New pacemaker implantation was 24%, similar to previously reported outcomes.
Vinod Thourani, MD, Piedmont Heart Institute, Atlanta, presented initial outcome results of the ALIGN-AR trial at the Transcatheter Cardiovascular Therapeutics annual meeting.
Dr. Thourani concluded that the Trilogy system provides the first dedicated transcatheter aortic valve replacement options “for symptomatic patients with moderate to severe or severe aortic regurgitation or at high risk for surgery and is well positioned to become the preferred therapy upon approval for this population.”
Currently, Trilogy is not approved by the U.S. Food and Drug Administration in the United States and is for investigational use only.
Untreated, severe symptomatic aortic regurgitation (AR) is associated with high mortality, especially for those with NYHA class 3 or 4 symptoms, Dr. Thourani explained. “While surgery remains the only recommended intervention for patients with native severe AR, there are a multitude of high-risk patients who are not offered therapy.”
Off-label use of transcatheter valves for AR has been associated with “higher rates of complications, including paravalvular regurgitation and embolization,” he noted.
Dr. Thourani described the unique features of the JenaValve Trilogy valve. The system has a set of three “locators” in its own sheath that allows it to be rotated to align with the three cusps of the native aortic valve, falling into the sinuses and securely anchored to the native valve leaflets – then the valve is deployed. Inside a self-expanding nitinol frame is porcine pericardial tissue. A sealing ring provides sufficient anchoring while conforming to the annulus.

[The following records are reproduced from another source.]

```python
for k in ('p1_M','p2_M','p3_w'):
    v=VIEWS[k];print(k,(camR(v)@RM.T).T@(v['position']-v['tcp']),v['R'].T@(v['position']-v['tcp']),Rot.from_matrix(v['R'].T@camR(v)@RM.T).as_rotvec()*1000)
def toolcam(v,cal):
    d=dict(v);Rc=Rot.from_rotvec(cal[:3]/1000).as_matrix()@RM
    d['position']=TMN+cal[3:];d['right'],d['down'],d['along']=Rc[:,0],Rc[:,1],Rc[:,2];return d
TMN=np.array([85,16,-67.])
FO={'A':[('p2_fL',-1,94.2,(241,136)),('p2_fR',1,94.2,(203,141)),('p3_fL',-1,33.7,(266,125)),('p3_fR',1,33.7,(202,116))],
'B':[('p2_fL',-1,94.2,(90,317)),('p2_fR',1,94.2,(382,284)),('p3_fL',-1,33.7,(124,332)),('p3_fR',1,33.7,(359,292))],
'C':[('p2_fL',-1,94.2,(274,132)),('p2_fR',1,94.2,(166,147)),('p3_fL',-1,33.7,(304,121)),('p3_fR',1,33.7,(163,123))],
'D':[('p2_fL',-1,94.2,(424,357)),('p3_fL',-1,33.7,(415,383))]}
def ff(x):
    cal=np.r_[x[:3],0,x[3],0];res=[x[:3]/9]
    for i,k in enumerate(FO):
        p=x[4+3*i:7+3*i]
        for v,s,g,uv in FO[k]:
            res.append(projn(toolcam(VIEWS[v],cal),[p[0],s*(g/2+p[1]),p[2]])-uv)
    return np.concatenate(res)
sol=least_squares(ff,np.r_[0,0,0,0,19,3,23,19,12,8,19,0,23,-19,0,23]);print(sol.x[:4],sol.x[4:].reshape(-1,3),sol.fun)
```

ALIGN-AR was a multicenter, single arm, non-blinded trial with follow-up out to 5 years involving patients with 3-plus or greater AR at high risk for surgical aortic valve replacement. Exclusion criteria included an aortic root diameter greater than 5 cm, a previous prosthetic aortic valve, mitral regurgitation greater than moderate, or coronary artery disease requiring revascularization.
After Trilogy valve implantation, patients were followed for 1, 6, and 12 months, as well as annually out to 5 years. Safety and efficacy endpoints were compared with prespecified performance goals. Of 180 patients enrolled, 177 were successfully implanted with the Trilogy device.
Patients had an average age of 75.5 years, 47.2% were women, 67.2% were in NYHA class III/IV, 82.8% were hypertensive, and one-third were frail. Severe AR was present in 62.4%, and 31.7% had moderate to severe AR.
The primary composite safety endpoint included all-cause mortality, any stroke, major vascular complication, major bleeding, a new pacemaker, acute kidney injury, valve dysfunction, or any intervention related to the device. The primary efficacy endpoint was all-cause mortality at 12 months.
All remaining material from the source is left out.